- 30
Pablo Picasso
Description
- Pablo Picasso
- TÊTE D'HOMME
- signed Picasso (lower left) and dated 3.1.69. (upper left)
oil on card
- 96 by 65cm.
- 37 3/4 by 25 5/8 in.
Provenance
Marlborough Gallery, New York
Harcourts Gallery, San Francisco
Private collects ion, Minneapolis
Blanche Fabry Teze, New York
Acquired from the above by the late owners in 1987
Literature
The Picasso Project, Picasso’s Paintings, Watercolors, Drawings and Sculpture. The Sixties III, 1968-1969, San Francisco, 2003, no. 69-002, illustrated p. 86
Catalogue Note
Tête d’homme belongs to the series of Musketeers that Picasso painted from 1966 to the end of his life. Highly stylised figures which Picasso depicted with a bright, vibrant palette, these seventeenth- century characters are inspired by a lifelong love of masquerade and represent a return to his childhood visions as well as to his Spanish roots. At this late period in his life the artist appears to be in dialogue with the Baroque, bravely reinterpreting it in his own breathtakingly modern pictorial language. The bold colours and assertive brushstrokes in the present work reflect the vitality and creative energy that characterise Picasso’s art in the last decade of his life.

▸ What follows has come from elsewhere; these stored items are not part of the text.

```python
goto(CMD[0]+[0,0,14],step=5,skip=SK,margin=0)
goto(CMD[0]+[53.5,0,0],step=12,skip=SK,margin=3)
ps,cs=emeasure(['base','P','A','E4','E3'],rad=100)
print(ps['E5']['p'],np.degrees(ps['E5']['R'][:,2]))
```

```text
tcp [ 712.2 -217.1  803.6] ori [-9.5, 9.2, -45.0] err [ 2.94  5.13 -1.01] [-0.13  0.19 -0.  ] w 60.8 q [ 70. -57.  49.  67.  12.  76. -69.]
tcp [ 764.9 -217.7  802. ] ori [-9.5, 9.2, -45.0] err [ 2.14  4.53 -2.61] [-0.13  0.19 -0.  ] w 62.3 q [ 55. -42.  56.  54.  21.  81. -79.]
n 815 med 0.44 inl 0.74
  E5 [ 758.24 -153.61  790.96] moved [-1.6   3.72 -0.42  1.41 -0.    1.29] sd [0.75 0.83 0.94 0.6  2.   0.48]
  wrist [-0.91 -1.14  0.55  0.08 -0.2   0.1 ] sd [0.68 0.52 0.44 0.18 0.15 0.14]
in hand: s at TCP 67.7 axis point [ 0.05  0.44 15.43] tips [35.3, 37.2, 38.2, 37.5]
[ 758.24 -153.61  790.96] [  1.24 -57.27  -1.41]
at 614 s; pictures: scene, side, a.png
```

The Musketeer character may have its origins in the previous decade in which Picasso worked compulsively from the old masters. Of particular relevance here is the series of works he painted in 1957 in response to Velázquez’s Las Meninas, which addressed a number of themes that Picasso was to interpret within his own creative universe. In his masterpiece the seventeenth century artist explores the complex relationship between the painter, his subject and the viewer. Inspired by this subject, Picasso produced a series of works on the theme of the artist and his model, and in some of them the artist is depicted wearing seventeenth century dress with the characteristic wide-brimmed hat. The Musketeer may also allude to Don Quixote, the quintessentially Spanish embodiment of the world of fantasy. The image of the Musketeer, then, contains a complex set of references to the artist, the amorous adventurer, the soldier and, in the end, Picasso himself.